Il tedesco, cresciuto e fino a poco tempo fa residente proprio nel Comune sede della manifestazione, si è reso protagonista di un'ottima prima manche sul trampolino HS 145, che l'ha proiettato alle spalle di Kamil Stoch (Polonia). Poi, nella seconda serie di salti, il padrone di casa ha estratto il coniglio dal cilindro, superando di quattro punti Marius Lindvik (Norvegia), mentre Stoch non è riuscito ad andare oltre la terza piazza.

Ai piedi del podio troviamo l'austriaco Stefan Kraft (-1.1 punti da Stoch), capace di superare il tedesco Karl Geiger e il norvegese Johann Andre Forfang.

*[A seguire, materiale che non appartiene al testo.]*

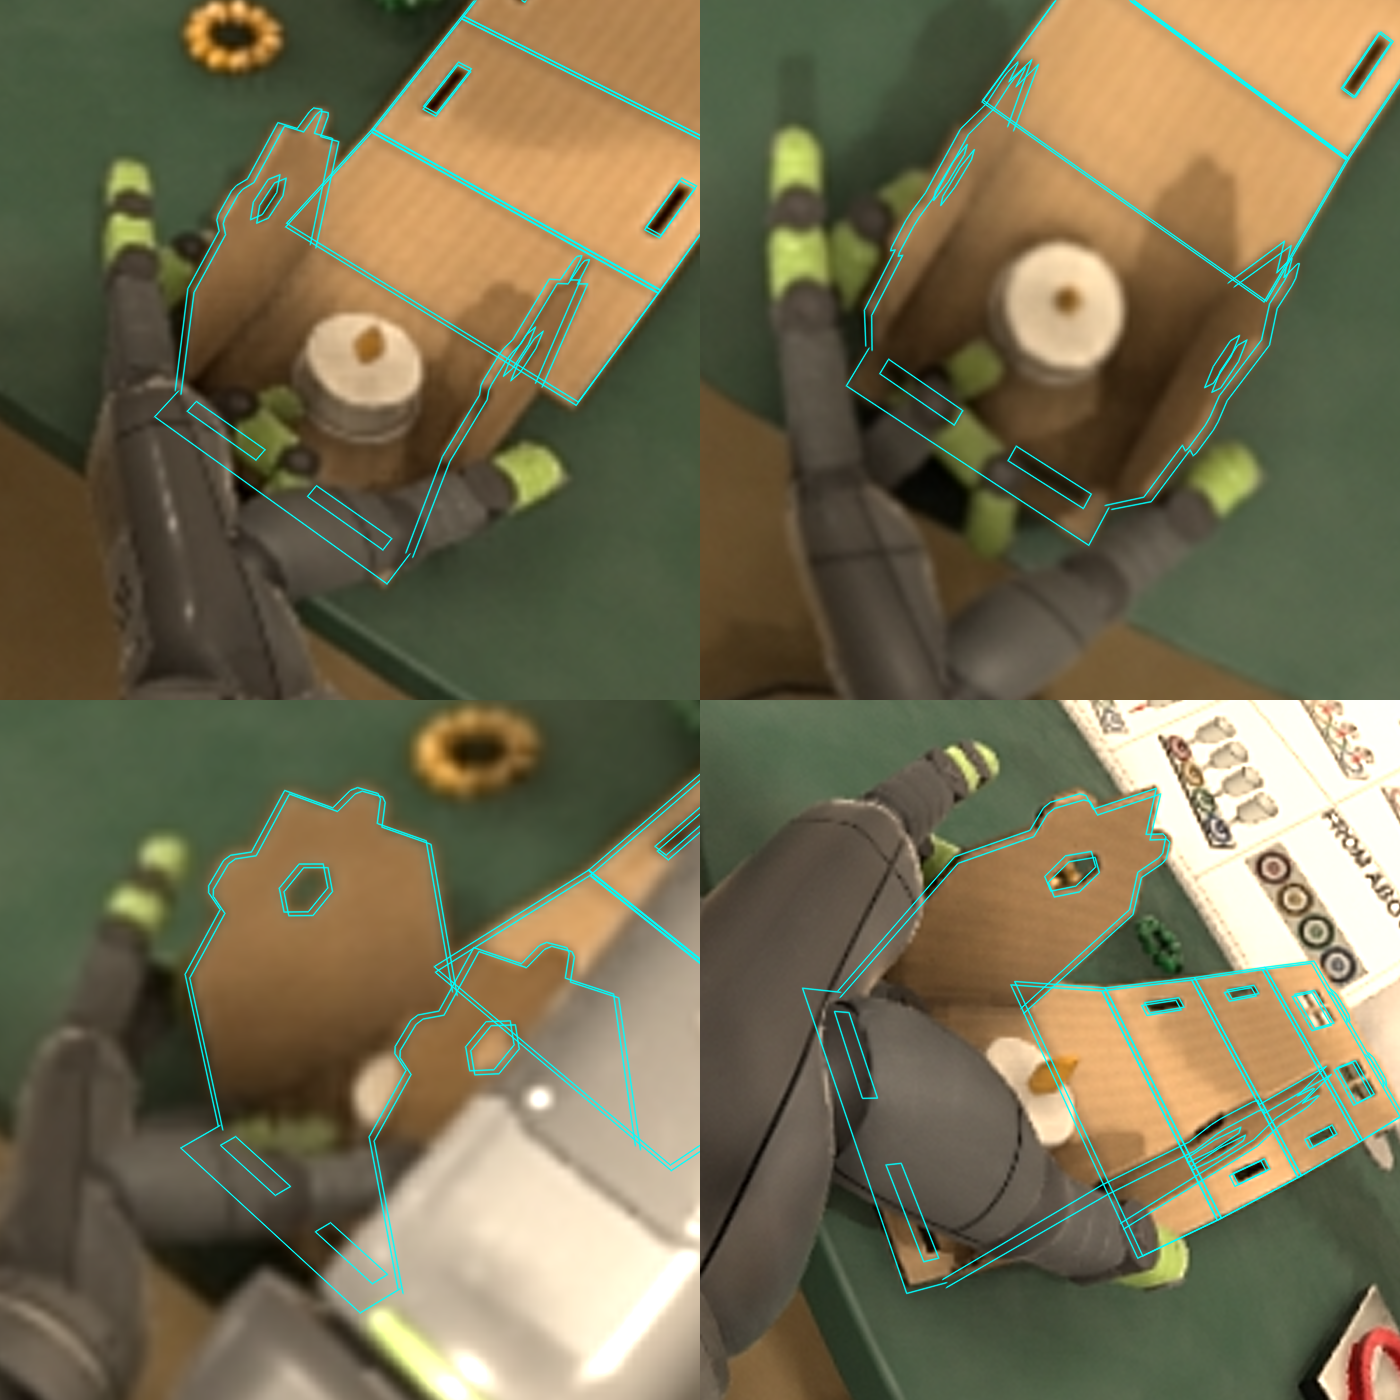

Chiudono la top ten Gregor Schlierenzauer (Austria), Peter Prevc (Slovenia), Ryoyu Kobayashi (Giappone, abile a rimontare cinque posizioni dopo il 14° posto a metà della competizione) e Anze Semenic (Slovenia).

Nessun italiano al via. Squalificato nel corso della prima parte di gara Daniel Huber (Austria) per irregolarità rilevate dalla giuria nella tuta.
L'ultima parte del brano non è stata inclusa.